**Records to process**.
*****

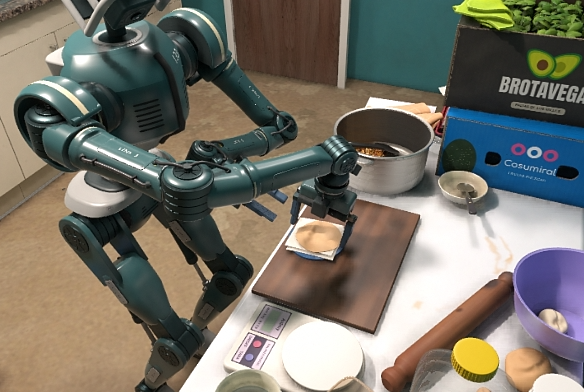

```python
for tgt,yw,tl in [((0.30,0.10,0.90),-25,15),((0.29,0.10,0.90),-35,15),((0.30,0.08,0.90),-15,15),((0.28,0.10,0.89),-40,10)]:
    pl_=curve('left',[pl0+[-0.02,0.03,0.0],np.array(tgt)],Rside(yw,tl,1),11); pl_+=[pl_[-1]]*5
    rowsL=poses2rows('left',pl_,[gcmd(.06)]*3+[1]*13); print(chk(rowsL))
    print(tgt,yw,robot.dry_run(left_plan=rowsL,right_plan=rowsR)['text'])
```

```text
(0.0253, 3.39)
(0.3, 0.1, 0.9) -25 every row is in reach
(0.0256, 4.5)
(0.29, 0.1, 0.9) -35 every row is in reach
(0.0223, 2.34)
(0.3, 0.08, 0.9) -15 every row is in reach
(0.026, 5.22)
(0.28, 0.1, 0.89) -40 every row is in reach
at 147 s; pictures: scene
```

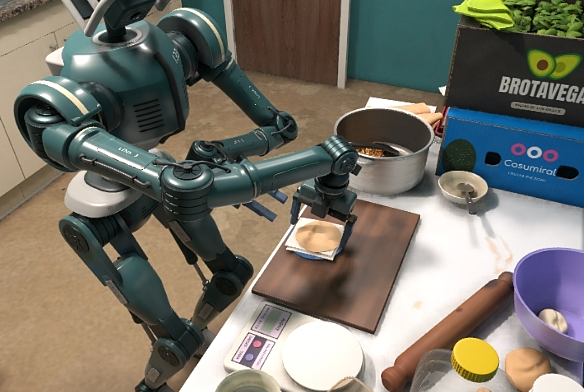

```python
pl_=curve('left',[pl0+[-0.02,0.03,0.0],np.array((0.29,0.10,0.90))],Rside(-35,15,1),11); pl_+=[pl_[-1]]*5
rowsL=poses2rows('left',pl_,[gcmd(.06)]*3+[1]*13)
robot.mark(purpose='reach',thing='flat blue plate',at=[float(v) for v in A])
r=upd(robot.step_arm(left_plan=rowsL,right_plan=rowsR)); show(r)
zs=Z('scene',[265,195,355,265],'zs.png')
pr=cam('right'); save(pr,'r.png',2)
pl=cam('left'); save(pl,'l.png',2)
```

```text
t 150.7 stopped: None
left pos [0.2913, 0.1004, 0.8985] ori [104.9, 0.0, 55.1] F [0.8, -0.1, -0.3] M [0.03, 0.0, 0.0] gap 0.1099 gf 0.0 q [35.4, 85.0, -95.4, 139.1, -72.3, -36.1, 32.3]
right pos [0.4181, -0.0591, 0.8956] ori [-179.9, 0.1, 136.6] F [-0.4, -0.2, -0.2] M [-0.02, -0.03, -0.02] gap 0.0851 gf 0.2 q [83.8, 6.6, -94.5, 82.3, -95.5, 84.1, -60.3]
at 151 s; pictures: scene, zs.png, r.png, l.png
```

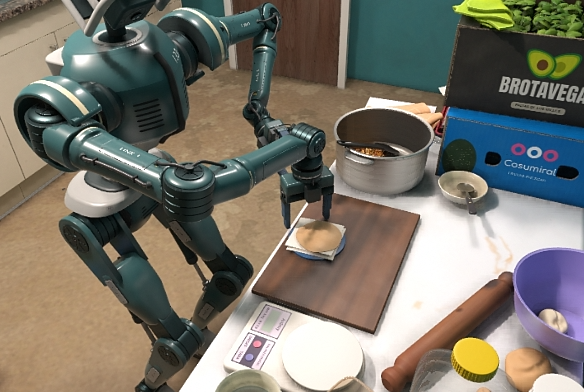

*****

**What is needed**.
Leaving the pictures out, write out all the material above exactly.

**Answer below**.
```python
for tgt,yw,tl in [((0.30,0.10,0.90),-25,15),((0.29,0.10,0.90),-35,15),((0.30,0.08,0.90),-15,15),((0.28,0.10,0.89),-40,10)]:
    pl_=curve('left',[pl0+[-0.02,0.03,0.0],np.array(tgt)],Rside(yw,tl,1),11); pl_+=[pl_[-1]]*5
    rowsL=poses2rows('left',pl_,[gcmd(.06)]*3+[1]*13); print(chk(rowsL))
    print(tgt,yw,robot.dry_run(left_plan=rowsL,right_plan=rowsR)['text'])
```

```text
(0.0253, 3.39)
(0.3, 0.1, 0.9) -25 every row is in reach
(0.0256, 4.5)
(0.29, 0.1, 0.9) -35 every row is in reach
(0.0223, 2.34)
(0.3, 0.08, 0.9) -15 every row is in reach
(0.026, 5.22)
(0.28, 0.1, 0.89) -40 every row is in reach
at 147 s; pictures: scene
```


```python
pl_=curve('left',[pl0+[-0.02,0.03,0.0],np.array((0.29,0.10,0.90))],Rside(-35,15,1),11); pl_+=[pl_[-1]]*5
rowsL=poses2rows('left',pl_,[gcmd(.06)]*3+[1]*13)
robot.mark(purpose='reach',thing='flat blue plate',at=[float(v) for v in A])
r=upd(robot.step_arm(left_plan=rowsL,right_plan=rowsR)); show(r)
zs=Z('scene',[265,195,355,265],'zs.png')
pr=cam('right'); save(pr,'r.png',2)
pl=cam('left'); save(pl,'l.png',2)
```

```text
t 150.7 stopped: None
left pos [0.2913, 0.1004, 0.8985] ori [104.9, 0.0, 55.1] F [0.8, -0.1, -0.3] M [0.03, 0.0, 0.0] gap 0.1099 gf 0.0 q [35.4, 85.0, -95.4, 139.1, -72.3, -36.1, 32.3]
right pos [0.4181, -0.0591, 0.8956] ori [-179.9, 0.1, 136.6] F [-0.4, -0.2, -0.2] M [-0.02, -0.03, -0.02] gap 0.0851 gf 0.2 q [83.8, 6.6, -94.5, 82.3, -95.5, 84.1, -60.3]
at 151 s; pictures: scene, zs.png, r.png, l.png
```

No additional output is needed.